Rolle Mann-Frau: Dass der Mythos an dieser Stelle aus heutiger Sicht negativ gewirkt hat, ist auch deutlich: Die Frau ist Schuld, dass das Paradies nicht mehr zugänglich ist – und damit verbunden ist eine Degradierung der Frau durch die Jahrhunderte gegeben. Gleichzeitig müsste eigentlich der Frau die positive Rolle zukommen: Sie hat für die Selbstbestimmung und Emanzipation des Menschen gesorgt. Aber die Betonung dieser erstgenannten „Schuld“ passte in das Schema des Patriarchats – und diese paradiesische Aussage, dass der Mensch als Mann und Frau erst das ist, was sie glücklich macht, wurde übergangen.

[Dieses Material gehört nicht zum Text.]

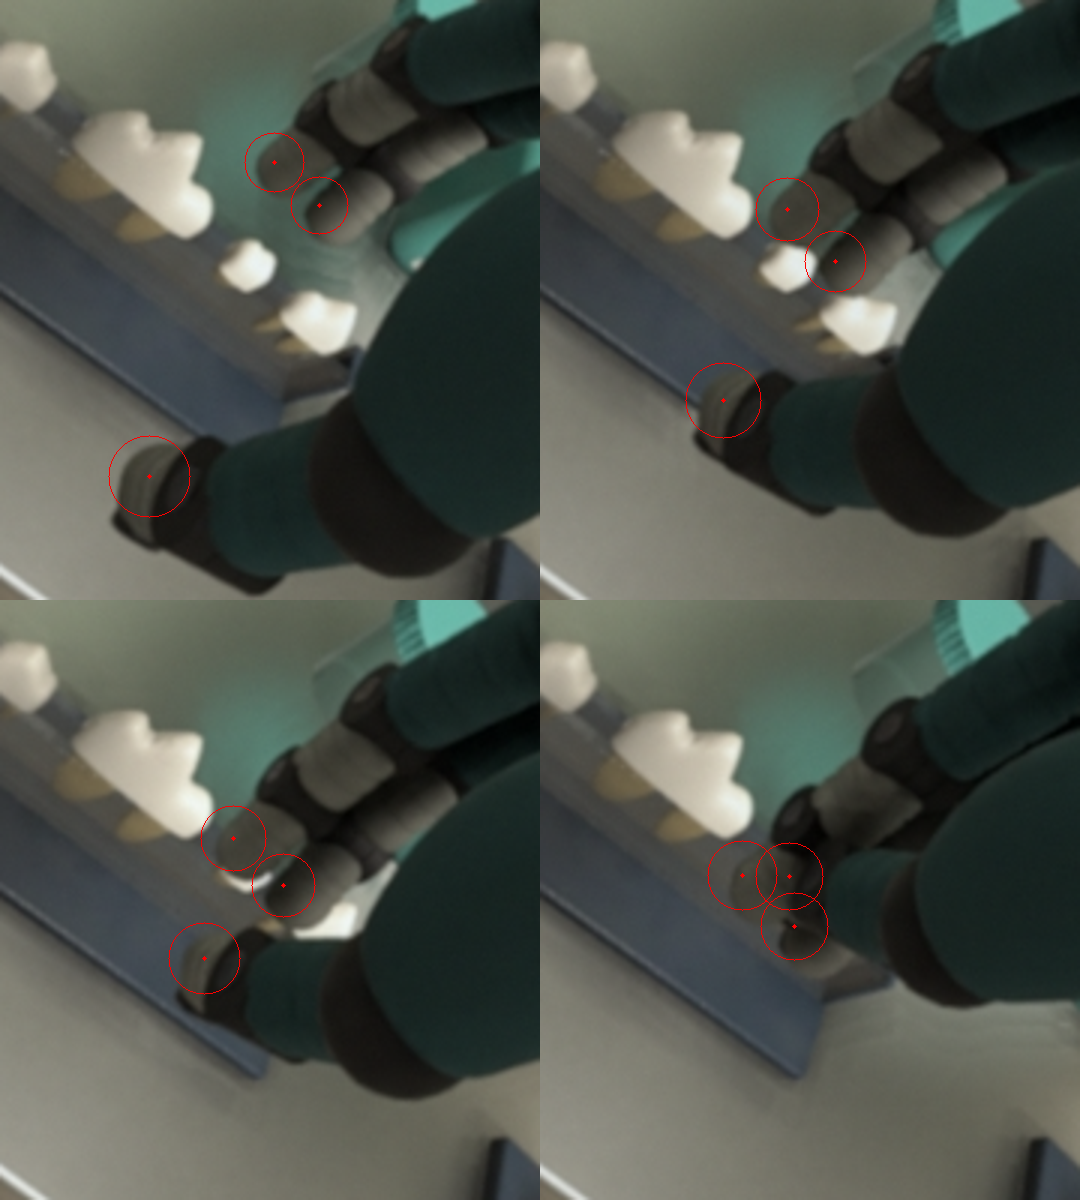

Theologisch: Gott ist nicht Welt. Gott ist immer – nicht erst Folge einer Entstehung (Göttermythen). Alles ist, weil Gott es ermöglicht. Der Mensch ist nicht Teil Gottes, so dass er mit Gott eins werden kann. Er ist Teil der Natur, Teil der Schöpfung. Die Macht des Wortes Gottes wird vor allem Genesis 1 vorgestellt: Gott spricht, es geschieht. Und vermutlich: ständig. „Am/im Anfang“ kann zeitlich verstanden werden: Gott begann als noch nichts da war – und dann war es da. Wird manchmal auch als der Grund von jeglicher Schöpfung verstanden: Gott ist ständig am erschaffen, es war keine einmalige Handlung, sondern ist eine ständige. Dieser Aspekt kann auch mit dem oben schon erwähnten Geist Gottes verbunden werden: Gottes Schöpfergeist durchwirkt die Schöpfung – und ist damit auch immer neuschaffend am Werk. (Interessant ist, dass auch der vorsokratische griechische Philosoph Anaxagoras (5. Jahrhundert) meinte, dass bevor in der Schöpfung alles getrennt wurde, alles in einer Mischung zusammen gewesen sei. Mit Ausnahme des Geistes. Der Geist ist als einziges Etwas nicht vermischt, existiert nur für sich selbst, hat den Kosmos geplant und durchgeführt. Es sind also nicht die Götter aus dem Chaos entstanden, sondern es steht etwas über dem Chaos. Und damit haben wir im griechischen Bereich das, was Juden in babylonischer Zeit ca. 100 Jahre vorher angedacht hatten.)

Übrigens sind Sonne und Mond – anders als es der babylonische Mythos sagt, keine Götter, sondern eine Art Lampen: Der eine Gott hängt Lampen an den Himmel. Weil der griechische Philosoph Anaxagoras meinte, die Sonne sei kein Gott, wurde er wegen Götterbeleidigung angeklagt und musste in der Verbannung leben.